Iran is giving President Donald Trump a reason to feel optimistic about Middle East peace.
Fresh off his meetings with Arab leaders in Saudi Arabia who have grown increasingly anxious about Iran’s posture in the region, Trump devoted chunks of his remarks here to knocking the Iranian regime and highlighting the silver lining to the threat he believes Iran poses: a greater potential for Israeli-Palestinian peace.
In appearances alongside the Israeli President and Prime Minister, Trump stressed his sense that the Iranian threat has brought many Arab countries in the Middle East, including Saudi Arabia, closer toward a peaceful and more collaborative relationship with Israel.
“I just left Saudi Arabia — the king. We had an amazing two days and their feeling toward Israel is really very positive. Tremendous progress has been made. I think a lot of that progress has been made because of the aggression of Iran. And it’s forcing people together in a very positive way,” Trump said alongside Israeli Prime Minister Benjamin Netanyahu. “It was very historic what took place over the last two days.”
Netanyahu said he believes Trump’s tough stance on Iran “not only helps security, but also helps propel the possibility of reconciliation and peace between Israel and a lot of folks.”
“And that will help reconciliation between Israel and the Palestinians,” Netanyahu said.

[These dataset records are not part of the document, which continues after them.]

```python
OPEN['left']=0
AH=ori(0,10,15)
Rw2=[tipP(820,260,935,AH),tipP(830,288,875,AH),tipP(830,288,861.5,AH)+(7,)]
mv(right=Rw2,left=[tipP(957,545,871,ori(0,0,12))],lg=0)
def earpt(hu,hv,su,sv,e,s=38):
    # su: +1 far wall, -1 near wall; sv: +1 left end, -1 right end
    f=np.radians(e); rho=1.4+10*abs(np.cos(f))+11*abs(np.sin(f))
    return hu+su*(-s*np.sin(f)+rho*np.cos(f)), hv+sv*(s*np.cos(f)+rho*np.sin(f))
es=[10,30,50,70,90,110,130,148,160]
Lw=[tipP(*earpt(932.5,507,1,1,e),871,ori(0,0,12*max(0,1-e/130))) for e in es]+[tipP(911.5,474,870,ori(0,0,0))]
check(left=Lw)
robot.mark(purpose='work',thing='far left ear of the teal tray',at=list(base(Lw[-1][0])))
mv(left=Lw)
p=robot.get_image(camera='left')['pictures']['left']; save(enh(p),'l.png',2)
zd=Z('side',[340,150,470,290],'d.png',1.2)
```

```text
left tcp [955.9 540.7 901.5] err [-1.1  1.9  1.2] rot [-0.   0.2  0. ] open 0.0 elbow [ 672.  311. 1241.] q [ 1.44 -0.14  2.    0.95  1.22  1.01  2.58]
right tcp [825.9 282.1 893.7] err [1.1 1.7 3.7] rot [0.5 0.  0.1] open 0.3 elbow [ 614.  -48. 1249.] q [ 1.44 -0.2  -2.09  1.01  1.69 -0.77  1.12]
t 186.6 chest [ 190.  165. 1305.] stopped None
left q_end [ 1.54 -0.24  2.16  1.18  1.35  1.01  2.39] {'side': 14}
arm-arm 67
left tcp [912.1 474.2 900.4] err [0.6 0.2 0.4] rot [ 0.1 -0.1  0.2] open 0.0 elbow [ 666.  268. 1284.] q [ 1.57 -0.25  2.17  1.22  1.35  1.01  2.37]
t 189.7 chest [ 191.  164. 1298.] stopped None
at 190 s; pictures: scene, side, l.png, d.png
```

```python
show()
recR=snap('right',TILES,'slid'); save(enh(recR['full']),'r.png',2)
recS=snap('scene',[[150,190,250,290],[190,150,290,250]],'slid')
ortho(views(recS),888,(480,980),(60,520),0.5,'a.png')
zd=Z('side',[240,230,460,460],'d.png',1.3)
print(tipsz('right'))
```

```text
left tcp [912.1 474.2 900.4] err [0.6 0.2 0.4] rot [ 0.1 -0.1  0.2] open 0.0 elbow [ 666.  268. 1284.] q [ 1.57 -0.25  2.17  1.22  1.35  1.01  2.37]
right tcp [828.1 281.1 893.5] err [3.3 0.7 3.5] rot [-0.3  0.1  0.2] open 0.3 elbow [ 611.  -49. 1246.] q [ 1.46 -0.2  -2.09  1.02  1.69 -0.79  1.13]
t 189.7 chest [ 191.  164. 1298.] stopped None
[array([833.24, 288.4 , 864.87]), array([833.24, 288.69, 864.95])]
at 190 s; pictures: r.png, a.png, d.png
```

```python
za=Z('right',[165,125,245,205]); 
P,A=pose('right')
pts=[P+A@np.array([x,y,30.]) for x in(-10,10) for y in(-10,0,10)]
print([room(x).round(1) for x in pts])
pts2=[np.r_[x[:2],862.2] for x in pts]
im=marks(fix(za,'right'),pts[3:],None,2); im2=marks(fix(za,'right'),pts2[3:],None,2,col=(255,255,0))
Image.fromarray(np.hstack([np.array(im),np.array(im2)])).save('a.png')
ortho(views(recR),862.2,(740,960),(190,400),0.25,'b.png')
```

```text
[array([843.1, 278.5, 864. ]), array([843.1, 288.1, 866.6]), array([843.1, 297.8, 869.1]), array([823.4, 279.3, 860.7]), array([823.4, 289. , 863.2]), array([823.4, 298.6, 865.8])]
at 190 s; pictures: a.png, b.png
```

Saudi Arabia and other Sunni-majority countries in the Middle East have grown closer to Israel behind the scenes in recent years, united by an equally wary perception of Iran due to its nuclear ambitions and destabilizing actions in the region. The two sides were also united in their opposition to the Iranian nuclear deal brokered by President Barack Obama.
In remarks earlier in the day with Israel’s President Reuven Rivlin, Trump said he sensed “such a different feeling toward Israel” from Arab countries that are still not at peace with the Jewish State.
Saudi King Salman bin Abdulaziz Al-Saud appeared especially eager to “see peace between the Israelis and the Palestinians,” Trump said.
Trump has projected optimism that the time is right to reach a peace deal despite heavy skepticism from experts on the topic, and his comments about Arab leaders in the region served to bolster his case as the position of Arab governments in the Middle East weighs heavily on Palestinian decision-making.
A senior White House official told reporters on Sunday night at the end of Trump’s meetings with Saudi royalty that the administration was particularly struck by the level of cooperation between Arab leaders and Israel, saying the two sides were “cooperating incredibly well with Israel.”
“Every chance creates an opportunity,” Rivlin told Trump on Monday.
Former US officials and experts on the Israeli-Palestinian conflict have acknowledged the increasing rapprochement between Israel and Arab enemies of Iran, but have cautioned that the political conditions between Israelis and Palestinians have gone largely unchanged in recent years.
“Many of the Gulf Arabs have increasingly awakened to the reality that their real challenge comes not from Israel, but rather from Iran, and the prospects of their uniting to do something to try to reduce their differences with Israel … creates an opportunity,” former Middle East peace envoy George Mitchell said Monday on CNN. “On the other hand, the differences between the Israelis and the Palestinians are as wide and deep as ever and there’s a high level of mistrust and hostility not just between the peoples but between the two leaders themselves.”
Trump will seek to bridge those divides as he meets with Netanyahu on Monday and heads to the West Bank on Tuesday to meet with Palestinian Authority President Mahmoud Abbas.
Secretary of State Rex Tillerson said although the three men won’t meet together during Trump’s visit this week, he said he things “there will certainly be opportunities for that in the future.”